– Прости. Но, Кэти, тебе стоит попробовать. Ты же замерзнешь здесь.
– Нет, пока у меня есть термобелье и шерсть.
– Как насчет газового обогревателя?
– Ничего, что горит. Разговор окончен. Хорошо?
Возможно, подействовало напряжение в моем голосе, а может, и нервный тик возле левого глаза. Но он оставил тему.

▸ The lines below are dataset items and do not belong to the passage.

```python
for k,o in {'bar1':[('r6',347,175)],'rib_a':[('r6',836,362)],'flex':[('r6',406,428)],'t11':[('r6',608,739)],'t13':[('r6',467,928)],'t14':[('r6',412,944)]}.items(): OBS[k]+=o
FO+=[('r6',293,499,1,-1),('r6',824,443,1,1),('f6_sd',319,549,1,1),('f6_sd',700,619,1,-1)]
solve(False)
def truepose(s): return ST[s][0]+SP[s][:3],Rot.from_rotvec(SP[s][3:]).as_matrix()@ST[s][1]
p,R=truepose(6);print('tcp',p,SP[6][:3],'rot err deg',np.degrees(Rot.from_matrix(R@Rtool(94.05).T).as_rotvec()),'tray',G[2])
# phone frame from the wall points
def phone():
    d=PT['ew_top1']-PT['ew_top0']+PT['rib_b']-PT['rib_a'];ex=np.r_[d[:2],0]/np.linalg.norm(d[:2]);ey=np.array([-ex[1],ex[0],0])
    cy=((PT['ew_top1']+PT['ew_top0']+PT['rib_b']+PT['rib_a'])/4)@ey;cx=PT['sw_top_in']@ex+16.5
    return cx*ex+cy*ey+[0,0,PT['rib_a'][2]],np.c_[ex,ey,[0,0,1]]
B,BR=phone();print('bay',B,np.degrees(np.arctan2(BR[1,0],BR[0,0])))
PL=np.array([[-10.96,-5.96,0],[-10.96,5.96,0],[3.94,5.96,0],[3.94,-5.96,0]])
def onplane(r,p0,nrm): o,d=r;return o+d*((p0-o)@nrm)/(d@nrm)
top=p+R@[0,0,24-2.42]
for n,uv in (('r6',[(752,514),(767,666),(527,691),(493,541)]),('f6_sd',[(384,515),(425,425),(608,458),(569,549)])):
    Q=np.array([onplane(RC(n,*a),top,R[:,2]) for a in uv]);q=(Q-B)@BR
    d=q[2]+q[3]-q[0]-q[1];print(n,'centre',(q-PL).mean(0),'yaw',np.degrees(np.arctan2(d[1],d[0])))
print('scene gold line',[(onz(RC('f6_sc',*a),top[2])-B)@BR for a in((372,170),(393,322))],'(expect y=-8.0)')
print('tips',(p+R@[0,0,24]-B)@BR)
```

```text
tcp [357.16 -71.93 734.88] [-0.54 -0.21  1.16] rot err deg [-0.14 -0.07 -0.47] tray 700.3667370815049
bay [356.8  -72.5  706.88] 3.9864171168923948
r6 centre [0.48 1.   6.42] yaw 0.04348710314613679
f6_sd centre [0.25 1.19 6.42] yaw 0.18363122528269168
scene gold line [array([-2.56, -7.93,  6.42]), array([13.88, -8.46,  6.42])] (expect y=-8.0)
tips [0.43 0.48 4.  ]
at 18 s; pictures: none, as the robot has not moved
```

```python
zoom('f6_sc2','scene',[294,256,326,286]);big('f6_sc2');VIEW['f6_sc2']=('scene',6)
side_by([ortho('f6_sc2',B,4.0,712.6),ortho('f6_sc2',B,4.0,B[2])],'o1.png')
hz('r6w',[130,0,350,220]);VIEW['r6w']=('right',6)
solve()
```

– В экстренной ситуации, – сказал он очень мягко, – звони Дельте. Если ты не появишься в кафе через несколько недель, я приеду сюда и начну поиски твоего тела.
Его тон был хорош. Безразличный, деловой, с тонким намеком на сарказм. Он заставлял меня восстанавливаться. Я поцокала языком.
– Даже не надейся.
– Как один одиночка другому скажу, что я знаю приметы. Ты делаешь, что должна, даже если это ведет тебя к саморазрушению.
– Если найдешь мой объеденный труп в волчьей берлоге, прошу, не думай, что я естественным образом сама бросилась им в зубы в припадке суицидального отчаянья. И не сжигай этот дом, несмотря на приметы. Я недавно изменила завещание в твою пользу.
Он замер. Его взгляд проникал мне в душу, оценивая и пытаясь принять дикость того, что я только что сказала.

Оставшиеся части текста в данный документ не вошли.